One of the state roads we needed to take in Arkansas was closed
and there were no signs of a detour. The
GPS took us down some back roads, including a dirt road, and we finally ended
up on the other side of the road damage.
I was questioning where the GPS was right though because it has diverted
me at times for no reason.
There was a stretch of more than 50 miles where all exits were closed. Imagine the impact to the farm community as well as the businesses that couldn’t receive customers.
We saw many areas where water had been over the Interstate itself, and it still was not receding quickly. There were also signs of damage to farm equipment and property. At times I could not tell where a lake was because of the flooded plains. It looked like continuous lakes.
One of the major concerns I had was the possibility of encountering
a major tornado that we hear about on the news many times. These Midwest systems are much larger than
ones in coastal areas. I kept a keen
watch for cloud formations and kept the radio on when I saw suspicious clouds
and kept aware of potential areas to take cover in event a tornado formed
Just look at these clouds as we arrived in Laramie, Wyoming. I didn’t let my guard down and made sure my phone was on during the night in case an alarm was sent out.
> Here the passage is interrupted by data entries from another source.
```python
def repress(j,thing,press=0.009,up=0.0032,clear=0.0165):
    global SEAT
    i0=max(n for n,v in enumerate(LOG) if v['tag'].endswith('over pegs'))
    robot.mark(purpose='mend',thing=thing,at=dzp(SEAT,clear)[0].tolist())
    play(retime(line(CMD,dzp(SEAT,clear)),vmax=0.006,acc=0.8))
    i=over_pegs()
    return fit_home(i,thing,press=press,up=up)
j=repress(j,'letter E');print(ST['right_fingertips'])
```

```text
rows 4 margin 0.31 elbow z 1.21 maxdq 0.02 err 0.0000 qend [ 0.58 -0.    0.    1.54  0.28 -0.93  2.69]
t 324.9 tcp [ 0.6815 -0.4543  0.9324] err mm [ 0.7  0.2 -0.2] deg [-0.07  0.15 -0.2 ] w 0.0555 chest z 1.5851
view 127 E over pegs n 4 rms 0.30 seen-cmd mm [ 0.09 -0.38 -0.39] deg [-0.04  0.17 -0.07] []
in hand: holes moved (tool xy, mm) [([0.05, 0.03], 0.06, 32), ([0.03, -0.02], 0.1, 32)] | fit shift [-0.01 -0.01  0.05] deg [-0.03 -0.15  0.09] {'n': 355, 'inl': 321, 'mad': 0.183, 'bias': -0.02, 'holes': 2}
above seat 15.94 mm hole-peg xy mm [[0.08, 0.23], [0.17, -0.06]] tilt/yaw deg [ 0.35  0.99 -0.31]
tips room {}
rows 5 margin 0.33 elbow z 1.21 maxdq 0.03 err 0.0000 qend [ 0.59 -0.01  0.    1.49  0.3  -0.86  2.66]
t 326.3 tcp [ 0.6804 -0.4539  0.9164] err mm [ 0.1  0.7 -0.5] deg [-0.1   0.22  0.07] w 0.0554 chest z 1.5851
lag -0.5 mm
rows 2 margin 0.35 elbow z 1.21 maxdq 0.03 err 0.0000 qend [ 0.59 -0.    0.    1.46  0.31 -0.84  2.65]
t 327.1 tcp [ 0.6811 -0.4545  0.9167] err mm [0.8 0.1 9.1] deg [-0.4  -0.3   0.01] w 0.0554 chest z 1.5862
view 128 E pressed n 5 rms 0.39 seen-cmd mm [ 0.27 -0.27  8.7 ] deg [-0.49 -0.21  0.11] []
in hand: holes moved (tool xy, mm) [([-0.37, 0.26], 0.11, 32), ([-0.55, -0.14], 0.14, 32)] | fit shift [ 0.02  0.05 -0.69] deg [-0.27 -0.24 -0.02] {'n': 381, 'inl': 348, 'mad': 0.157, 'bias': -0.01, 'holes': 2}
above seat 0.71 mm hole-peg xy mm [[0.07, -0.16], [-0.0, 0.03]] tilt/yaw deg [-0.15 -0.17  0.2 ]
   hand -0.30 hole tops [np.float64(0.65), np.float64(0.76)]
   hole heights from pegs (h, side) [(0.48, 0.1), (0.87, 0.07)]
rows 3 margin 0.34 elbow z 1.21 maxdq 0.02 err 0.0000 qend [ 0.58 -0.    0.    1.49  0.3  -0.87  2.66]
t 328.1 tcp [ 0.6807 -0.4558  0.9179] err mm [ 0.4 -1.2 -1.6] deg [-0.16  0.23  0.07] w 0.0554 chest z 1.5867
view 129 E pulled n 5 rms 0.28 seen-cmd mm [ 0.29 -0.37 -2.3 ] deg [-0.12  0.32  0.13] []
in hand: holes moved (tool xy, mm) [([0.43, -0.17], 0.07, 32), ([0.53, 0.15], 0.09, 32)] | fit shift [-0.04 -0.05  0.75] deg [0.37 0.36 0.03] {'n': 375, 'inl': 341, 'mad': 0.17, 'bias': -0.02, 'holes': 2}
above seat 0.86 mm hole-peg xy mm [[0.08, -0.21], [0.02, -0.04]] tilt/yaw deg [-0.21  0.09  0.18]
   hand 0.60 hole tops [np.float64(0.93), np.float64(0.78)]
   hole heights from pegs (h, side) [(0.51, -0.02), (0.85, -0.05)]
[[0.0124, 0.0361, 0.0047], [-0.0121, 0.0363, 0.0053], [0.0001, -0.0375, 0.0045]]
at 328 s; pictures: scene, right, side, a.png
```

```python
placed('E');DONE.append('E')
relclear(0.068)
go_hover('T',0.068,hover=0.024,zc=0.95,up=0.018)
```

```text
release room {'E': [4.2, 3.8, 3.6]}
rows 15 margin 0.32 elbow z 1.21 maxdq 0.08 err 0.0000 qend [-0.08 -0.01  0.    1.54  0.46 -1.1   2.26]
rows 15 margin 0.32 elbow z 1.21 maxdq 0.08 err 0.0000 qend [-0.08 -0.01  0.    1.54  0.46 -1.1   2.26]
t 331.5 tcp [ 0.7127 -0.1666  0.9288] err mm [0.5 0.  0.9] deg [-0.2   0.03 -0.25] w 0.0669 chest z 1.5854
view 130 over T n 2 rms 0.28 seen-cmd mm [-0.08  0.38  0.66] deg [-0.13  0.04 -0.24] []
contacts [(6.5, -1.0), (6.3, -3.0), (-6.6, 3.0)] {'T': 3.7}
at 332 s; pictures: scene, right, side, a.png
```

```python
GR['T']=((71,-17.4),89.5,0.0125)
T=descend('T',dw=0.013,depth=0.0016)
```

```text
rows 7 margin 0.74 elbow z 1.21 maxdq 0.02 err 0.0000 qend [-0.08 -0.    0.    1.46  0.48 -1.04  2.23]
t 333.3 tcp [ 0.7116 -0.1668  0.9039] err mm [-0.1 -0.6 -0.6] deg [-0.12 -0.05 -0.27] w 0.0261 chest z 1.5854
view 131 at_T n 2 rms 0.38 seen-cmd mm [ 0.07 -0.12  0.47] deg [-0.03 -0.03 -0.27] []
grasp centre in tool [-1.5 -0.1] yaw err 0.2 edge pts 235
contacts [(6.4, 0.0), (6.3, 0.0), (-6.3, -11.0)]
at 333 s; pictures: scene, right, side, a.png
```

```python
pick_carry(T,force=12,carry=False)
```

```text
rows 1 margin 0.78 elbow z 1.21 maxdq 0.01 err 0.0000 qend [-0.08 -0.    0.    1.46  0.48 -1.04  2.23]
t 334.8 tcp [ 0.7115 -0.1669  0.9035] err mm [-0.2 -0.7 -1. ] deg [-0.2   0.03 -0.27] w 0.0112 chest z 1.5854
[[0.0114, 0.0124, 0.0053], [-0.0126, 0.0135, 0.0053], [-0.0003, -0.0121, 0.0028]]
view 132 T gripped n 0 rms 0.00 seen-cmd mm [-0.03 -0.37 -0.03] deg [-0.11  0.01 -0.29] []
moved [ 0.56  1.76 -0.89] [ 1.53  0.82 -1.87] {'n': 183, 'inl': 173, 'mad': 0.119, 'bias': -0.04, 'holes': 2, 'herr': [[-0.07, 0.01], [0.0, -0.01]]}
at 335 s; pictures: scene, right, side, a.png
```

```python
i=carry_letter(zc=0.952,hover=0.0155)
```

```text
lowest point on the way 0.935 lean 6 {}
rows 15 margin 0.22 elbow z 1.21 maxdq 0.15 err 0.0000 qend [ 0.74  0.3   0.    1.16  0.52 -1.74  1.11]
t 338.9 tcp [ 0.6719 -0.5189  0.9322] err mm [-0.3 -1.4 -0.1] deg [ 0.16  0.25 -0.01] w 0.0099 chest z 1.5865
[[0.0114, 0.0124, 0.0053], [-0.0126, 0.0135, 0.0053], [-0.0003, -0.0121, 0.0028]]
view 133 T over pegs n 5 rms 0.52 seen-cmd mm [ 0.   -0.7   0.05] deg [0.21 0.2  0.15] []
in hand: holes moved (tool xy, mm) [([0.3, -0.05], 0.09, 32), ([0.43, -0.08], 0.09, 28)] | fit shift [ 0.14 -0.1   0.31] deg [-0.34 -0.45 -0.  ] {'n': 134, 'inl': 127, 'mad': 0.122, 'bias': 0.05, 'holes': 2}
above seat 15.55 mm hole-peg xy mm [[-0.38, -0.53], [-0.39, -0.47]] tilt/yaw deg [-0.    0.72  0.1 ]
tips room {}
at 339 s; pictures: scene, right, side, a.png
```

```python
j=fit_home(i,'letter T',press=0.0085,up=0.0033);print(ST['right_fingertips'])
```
There aren’t many places to shelter when one is driving in the
open terrain. That’s where radio
information is invaluable and can tell us the direction of the system. It’s also good to know your directions
too. Do you have a compass?
I had already decided if I was stuck in the open terrain and had no place to shelter, I would stop somewhere with a ravine, ditch or depression in the ground to minimize flying debris. I also brought extra rain gear and coats to cover up while lying in a low area if needed. Of course, you always have to consider the potential for flash flooding in these areas as well.
Remember! Highway overpasses are NOT tornado shelters and should be avoided. They can create high winds funneling through that can bring debris and/or sweep you away.
It was interesting that tornados hit some of the areas just before and after our visits. For instance, a tornado (I think EF-3) traveled just north of Laramie a couple of days ago. https://laramielive.com/tags/tornado/
I compared the clouds we saw to the clouds in these tornadic systems. They looked the same to me, except our clouds apparently lacked strong wind circulation.
So, when you travel – don’t forget to check weather and know the
conditions in the area that could lead to dangerous weather.
Don’t do like the example of storm chasers in this video clip as they chased the tornado near Laramie. Safe travels.
The high plains of southeastern Wyoming are now inviting to those with quick means of transportation, as compared to more than 100 years ago, although they had dreams and desires to start a new life, regardless of how long it took them.
Just envision the slow, cumbersome wagons and laboring livestock meandering their way to places unknown as the western U.S. was being formed. Let’s take a quick glance at Laramie, Wyoming.
I’m glad we were able to travel the area in June. Here are some tidbits I collected for the post.
Laramie today is a town of nearly 31,000 people. It is near the Medicine Bow Mountains and recreational parks. It is home to the University of Wyoming.
Laramie is also the historic place where a woman first cast a vote in a general election. Some of the street art depicts pioneer women making significant milestones toward individual freedom.
In the early days, American Indians scattered the area during hunting season as they looked for large wildlife to sustain their livelihood.
Laramie is another example too of the influence from those outside
the United States who made lasting impacts toward societal growth.
A French-Canadian trapper
named Jacques La Ramee, sometimes spelled La Ramie, arrived in the area about
1817, and is thought to have explored the area around the Laramie River in what
is now Wyoming.
Euro-American settlement commenced in
1862 with the arrival of Ben Holladay’s Overland Stage line.
The impending arrival of the Union Pacific Railroad on the Laramie Plains was assured when company surveyor James Evans laid out the general course of the line in 1864. The 1866 construction of Fort Sanders basically ensured settlement would continue in the area.